1997年の世界選手権に再起をかけました。オリンピックの失敗を繰り返えしてはいけないと。しかし、この時ほど心のバランスの大切さを痛感したことはありません。この大会では準決勝でアキレス腱が痛くて途中棄権しました。どうして痛くなったのか、それはオリンピックでの失敗もあり、心のどこかで「やりたくない」、しかし、「やらなければ」という葛藤が、ケガとなって現れたのだと思います。いやいやだと本当にケガをします。ケガしてから3ケ月間走れませんでした。
人に勝ちたいと思っていても、どうしても負けてばかり。タイムにもはっきり現れ、私が休んでいる間に自分の持っていた日本記録もなくなってしまいました。しかし、私は、この間、負けることを恐れてはいけない、勝負をうやむやにしてはいけない、たとえ負けても負けから学び次の練習につないでいこう。ということを学びました。
私の今後の日標はシドニーオリンピックです。シドニーではアトランタの失敗をどうしても取りかえしたいと思っています。29歳になり、ケガが治るかどうかもわかりません。どうなっていくか楽しんでいます。今は落ち目です。スランプに陥っています。「あいつは今までの名声が終わった」とも言われています。あと2年です。マラソンばかりテレビで放映されていて、みなさんは陸上を見る機会がないかも知れません。私は48秒に凝縮された中で輝きたいと思います。アトランタオリンピック以降48秒のために頑張ってきました。ある社長に「2時間テレビに映れ!」と言われましたが、私は48秒間で自分を表現したいと思います。

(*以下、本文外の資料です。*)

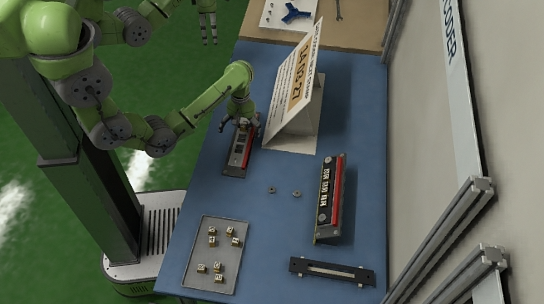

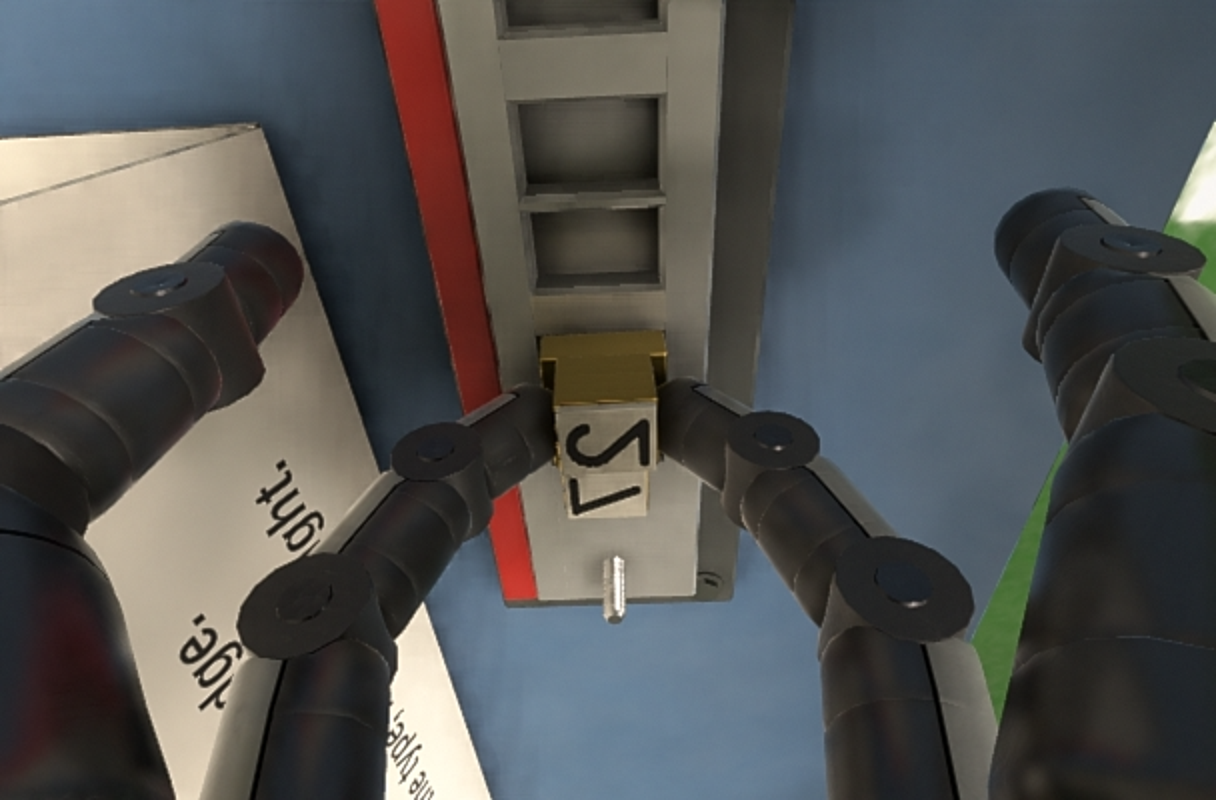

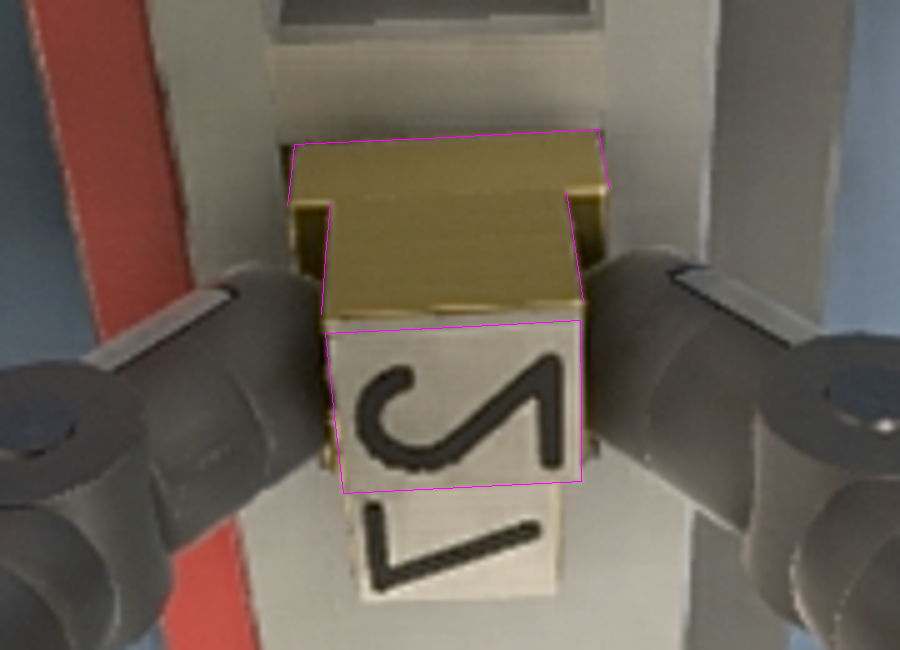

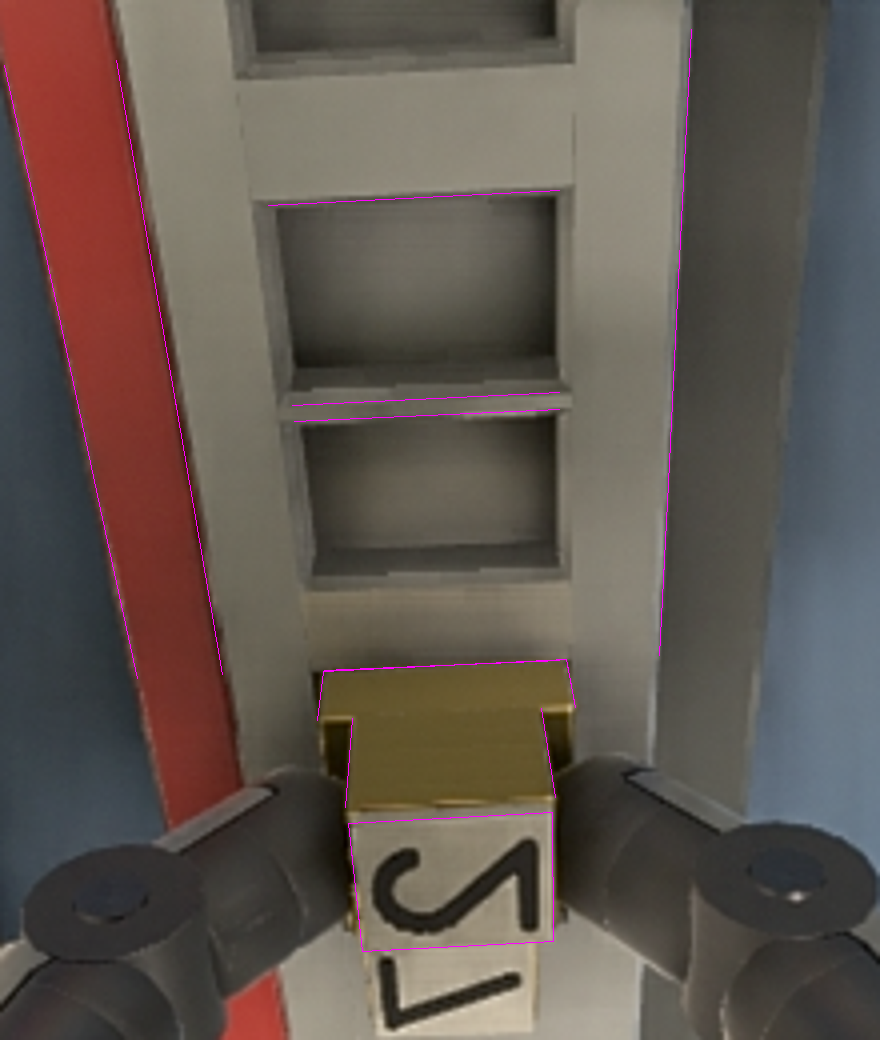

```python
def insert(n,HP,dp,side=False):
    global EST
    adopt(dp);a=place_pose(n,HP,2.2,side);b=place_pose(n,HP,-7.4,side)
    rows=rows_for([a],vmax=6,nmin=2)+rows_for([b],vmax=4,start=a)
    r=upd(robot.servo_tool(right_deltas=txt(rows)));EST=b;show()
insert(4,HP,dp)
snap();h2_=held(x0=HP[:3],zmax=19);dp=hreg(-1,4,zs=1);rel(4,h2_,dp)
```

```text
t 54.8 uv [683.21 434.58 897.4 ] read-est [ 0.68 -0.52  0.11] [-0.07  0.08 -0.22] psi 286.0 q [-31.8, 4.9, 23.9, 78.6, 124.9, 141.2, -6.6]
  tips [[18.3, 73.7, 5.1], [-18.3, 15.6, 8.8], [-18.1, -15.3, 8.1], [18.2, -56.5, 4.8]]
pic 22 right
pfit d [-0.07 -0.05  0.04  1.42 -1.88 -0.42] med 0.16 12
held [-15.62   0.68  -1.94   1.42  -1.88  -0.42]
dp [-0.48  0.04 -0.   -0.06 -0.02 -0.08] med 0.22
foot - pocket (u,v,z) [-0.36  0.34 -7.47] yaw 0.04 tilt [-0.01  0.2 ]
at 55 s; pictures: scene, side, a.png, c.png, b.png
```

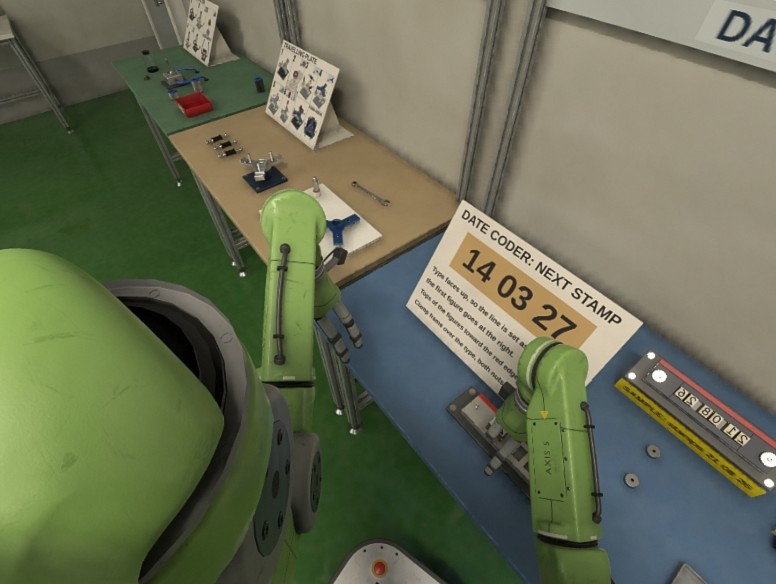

心の葛藤まで赤裸々に語る陸上競技会のスーパースターの姿は、全校生徒の心を打ちました。そして、心から応援したいと思いました。そんな武南の生徒の思いが届いたのか、彼の真摯な努力が実を結び、シドニーオリンピック出場と結びついたのでした。
陸上競技者として、人間として、素晴らしい逸材を輩出している武南高校陸上部。現役選手たちの中から、日本陸連強化本部長 山崎先輩のメガネに叶う選手が現れますように…。応援よろしくお願いします。